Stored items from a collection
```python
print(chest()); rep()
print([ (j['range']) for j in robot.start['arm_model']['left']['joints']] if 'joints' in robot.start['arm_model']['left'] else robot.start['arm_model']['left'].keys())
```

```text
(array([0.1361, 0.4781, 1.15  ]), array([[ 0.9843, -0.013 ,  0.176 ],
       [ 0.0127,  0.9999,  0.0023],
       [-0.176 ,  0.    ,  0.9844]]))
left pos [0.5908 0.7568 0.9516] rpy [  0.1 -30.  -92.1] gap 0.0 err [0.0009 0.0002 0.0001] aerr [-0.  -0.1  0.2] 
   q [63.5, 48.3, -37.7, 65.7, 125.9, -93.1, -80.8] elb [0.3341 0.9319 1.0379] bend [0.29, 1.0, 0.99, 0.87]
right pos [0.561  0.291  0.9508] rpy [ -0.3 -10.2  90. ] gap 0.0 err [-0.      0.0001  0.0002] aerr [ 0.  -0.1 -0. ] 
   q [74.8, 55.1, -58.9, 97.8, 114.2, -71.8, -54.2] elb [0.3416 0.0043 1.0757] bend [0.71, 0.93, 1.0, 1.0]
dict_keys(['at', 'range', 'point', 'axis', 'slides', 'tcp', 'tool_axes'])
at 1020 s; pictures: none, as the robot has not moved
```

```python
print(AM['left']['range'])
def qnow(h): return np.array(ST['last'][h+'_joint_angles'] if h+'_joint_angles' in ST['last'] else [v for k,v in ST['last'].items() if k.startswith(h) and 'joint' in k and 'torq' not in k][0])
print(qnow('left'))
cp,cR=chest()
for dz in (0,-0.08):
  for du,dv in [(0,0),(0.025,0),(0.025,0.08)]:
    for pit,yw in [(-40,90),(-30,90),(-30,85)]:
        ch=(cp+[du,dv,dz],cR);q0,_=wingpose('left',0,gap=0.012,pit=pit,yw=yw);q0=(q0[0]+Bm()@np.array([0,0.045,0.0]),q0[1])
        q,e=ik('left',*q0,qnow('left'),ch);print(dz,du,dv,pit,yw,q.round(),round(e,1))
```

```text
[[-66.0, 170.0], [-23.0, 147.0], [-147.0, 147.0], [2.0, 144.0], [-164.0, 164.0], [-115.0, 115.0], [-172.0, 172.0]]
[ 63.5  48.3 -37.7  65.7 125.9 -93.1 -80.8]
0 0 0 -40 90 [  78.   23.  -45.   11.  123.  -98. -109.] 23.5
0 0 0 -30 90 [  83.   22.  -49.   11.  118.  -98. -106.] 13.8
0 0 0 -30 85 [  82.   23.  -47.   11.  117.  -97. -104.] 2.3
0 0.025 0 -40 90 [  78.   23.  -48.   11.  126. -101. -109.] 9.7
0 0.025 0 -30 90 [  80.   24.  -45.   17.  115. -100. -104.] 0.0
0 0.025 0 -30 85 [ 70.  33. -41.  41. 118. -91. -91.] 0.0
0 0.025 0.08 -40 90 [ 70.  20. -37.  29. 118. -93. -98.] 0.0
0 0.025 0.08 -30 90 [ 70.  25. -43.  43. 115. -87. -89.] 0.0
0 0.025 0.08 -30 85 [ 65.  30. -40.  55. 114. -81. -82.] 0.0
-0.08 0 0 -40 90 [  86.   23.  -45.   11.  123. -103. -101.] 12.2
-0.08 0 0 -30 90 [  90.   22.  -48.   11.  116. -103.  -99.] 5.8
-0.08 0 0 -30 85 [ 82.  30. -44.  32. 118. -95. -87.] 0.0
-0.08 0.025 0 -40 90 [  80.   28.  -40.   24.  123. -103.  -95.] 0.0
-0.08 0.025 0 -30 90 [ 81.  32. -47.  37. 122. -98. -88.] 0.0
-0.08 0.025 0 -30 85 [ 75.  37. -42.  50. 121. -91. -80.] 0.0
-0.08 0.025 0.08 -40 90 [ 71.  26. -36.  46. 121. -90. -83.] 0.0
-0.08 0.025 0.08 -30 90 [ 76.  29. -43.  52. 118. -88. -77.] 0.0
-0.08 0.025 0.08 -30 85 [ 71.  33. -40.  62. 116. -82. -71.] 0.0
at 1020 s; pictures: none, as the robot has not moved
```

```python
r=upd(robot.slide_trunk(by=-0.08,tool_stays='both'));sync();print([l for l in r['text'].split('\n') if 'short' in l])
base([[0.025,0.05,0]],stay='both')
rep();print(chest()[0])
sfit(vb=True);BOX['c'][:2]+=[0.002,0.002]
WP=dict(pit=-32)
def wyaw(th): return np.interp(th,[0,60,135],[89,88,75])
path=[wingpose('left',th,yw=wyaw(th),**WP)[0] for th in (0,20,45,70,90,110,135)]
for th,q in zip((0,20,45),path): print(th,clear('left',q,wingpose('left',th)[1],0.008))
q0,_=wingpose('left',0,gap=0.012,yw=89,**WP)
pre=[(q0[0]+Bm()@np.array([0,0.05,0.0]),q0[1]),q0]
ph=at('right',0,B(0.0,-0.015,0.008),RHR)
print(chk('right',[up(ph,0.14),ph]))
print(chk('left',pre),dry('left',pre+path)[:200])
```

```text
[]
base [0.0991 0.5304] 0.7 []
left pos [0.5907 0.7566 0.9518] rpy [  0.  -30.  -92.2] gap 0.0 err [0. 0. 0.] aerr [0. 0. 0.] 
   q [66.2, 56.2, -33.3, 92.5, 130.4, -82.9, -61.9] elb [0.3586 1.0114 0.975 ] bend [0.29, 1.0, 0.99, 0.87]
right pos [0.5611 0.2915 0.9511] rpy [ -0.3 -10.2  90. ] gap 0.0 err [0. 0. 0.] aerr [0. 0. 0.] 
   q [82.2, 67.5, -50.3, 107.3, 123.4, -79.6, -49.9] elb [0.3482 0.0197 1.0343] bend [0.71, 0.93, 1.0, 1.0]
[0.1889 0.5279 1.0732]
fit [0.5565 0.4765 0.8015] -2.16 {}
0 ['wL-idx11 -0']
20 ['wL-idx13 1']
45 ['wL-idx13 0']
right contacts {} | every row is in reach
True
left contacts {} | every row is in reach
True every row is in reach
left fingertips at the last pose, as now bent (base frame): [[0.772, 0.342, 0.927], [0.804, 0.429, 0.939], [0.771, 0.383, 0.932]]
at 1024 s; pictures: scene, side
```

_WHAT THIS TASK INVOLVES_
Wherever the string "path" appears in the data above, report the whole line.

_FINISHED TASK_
path=[wingpose('left',th,yw=wyaw(th),**WP)[0] for th in (0,20,45,70,90,110,135)]
for th,q in zip((0,20,45),path): print(th,clear('left',q,wingpose('left',th)[1],0.008))
print(chk('left',pre),dry('left',pre+path)[:200])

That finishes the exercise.